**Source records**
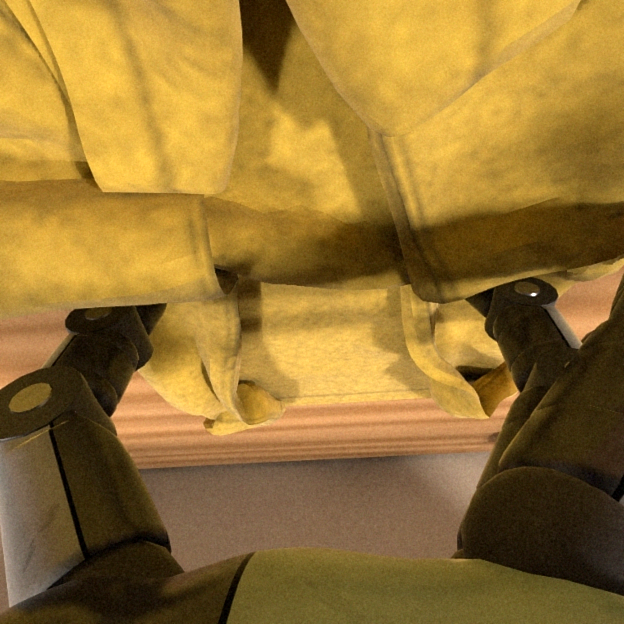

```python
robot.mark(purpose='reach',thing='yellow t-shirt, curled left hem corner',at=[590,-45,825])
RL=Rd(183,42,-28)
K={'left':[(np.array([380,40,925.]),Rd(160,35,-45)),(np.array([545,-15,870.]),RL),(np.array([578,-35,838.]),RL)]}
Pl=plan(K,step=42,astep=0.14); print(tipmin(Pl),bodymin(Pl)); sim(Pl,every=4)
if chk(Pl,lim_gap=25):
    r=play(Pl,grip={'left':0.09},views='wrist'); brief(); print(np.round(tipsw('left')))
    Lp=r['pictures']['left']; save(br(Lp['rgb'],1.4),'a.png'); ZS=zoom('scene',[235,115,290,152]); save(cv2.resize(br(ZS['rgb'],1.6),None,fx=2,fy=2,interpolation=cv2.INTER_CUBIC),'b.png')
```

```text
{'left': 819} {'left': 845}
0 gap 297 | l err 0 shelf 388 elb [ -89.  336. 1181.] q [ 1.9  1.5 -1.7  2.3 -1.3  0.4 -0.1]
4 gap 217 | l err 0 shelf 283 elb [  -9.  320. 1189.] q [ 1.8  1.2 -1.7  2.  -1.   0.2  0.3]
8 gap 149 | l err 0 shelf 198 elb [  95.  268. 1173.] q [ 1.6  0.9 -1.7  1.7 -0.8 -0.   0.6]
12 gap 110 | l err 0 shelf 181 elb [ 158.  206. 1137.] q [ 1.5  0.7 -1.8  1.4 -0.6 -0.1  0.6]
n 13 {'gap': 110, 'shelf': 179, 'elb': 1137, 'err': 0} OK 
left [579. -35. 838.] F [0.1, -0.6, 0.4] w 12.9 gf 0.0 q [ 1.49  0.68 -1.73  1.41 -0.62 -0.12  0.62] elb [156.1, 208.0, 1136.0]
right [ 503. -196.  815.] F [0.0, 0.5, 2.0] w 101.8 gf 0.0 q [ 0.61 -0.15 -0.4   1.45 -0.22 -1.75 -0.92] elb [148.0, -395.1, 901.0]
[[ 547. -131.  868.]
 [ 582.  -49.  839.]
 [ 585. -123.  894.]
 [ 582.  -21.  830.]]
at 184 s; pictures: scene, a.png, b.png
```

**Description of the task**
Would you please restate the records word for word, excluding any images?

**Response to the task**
```python
robot.mark(purpose='reach',thing='yellow t-shirt, curled left hem corner',at=[590,-45,825])
RL=Rd(183,42,-28)
K={'left':[(np.array([380,40,925.]),Rd(160,35,-45)),(np.array([545,-15,870.]),RL),(np.array([578,-35,838.]),RL)]}
Pl=plan(K,step=42,astep=0.14); print(tipmin(Pl),bodymin(Pl)); sim(Pl,every=4)
if chk(Pl,lim_gap=25):
    r=play(Pl,grip={'left':0.09},views='wrist'); brief(); print(np.round(tipsw('left')))
    Lp=r['pictures']['left']; save(br(Lp['rgb'],1.4),'a.png'); ZS=zoom('scene',[235,115,290,152]); save(cv2.resize(br(ZS['rgb'],1.6),None,fx=2,fy=2,interpolation=cv2.INTER_CUBIC),'b.png')
```

```text
{'left': 819} {'left': 845}
0 gap 297 | l err 0 shelf 388 elb [ -89.  336. 1181.] q [ 1.9  1.5 -1.7  2.3 -1.3  0.4 -0.1]
4 gap 217 | l err 0 shelf 283 elb [  -9.  320. 1189.] q [ 1.8  1.2 -1.7  2.  -1.   0.2  0.3]
8 gap 149 | l err 0 shelf 198 elb [  95.  268. 1173.] q [ 1.6  0.9 -1.7  1.7 -0.8 -0.   0.6]
12 gap 110 | l err 0 shelf 181 elb [ 158.  206. 1137.] q [ 1.5  0.7 -1.8  1.4 -0.6 -0.1  0.6]
n 13 {'gap': 110, 'shelf': 179, 'elb': 1137, 'err': 0} OK 
left [579. -35. 838.] F [0.1, -0.6, 0.4] w 12.9 gf 0.0 q [ 1.49  0.68 -1.73  1.41 -0.62 -0.12  0.62] elb [156.1, 208.0, 1136.0]
right [ 503. -196.  815.] F [0.0, 0.5, 2.0] w 101.8 gf 0.0 q [ 0.61 -0.15 -0.4   1.45 -0.22 -1.75 -0.92] elb [148.0, -395.1, 901.0]
[[ 547. -131.  868.]
 [ 582.  -49.  839.]
 [ 585. -123.  894.]
 [ 582.  -21.  830.]]
at 184 s; pictures: scene, a.png, b.png
```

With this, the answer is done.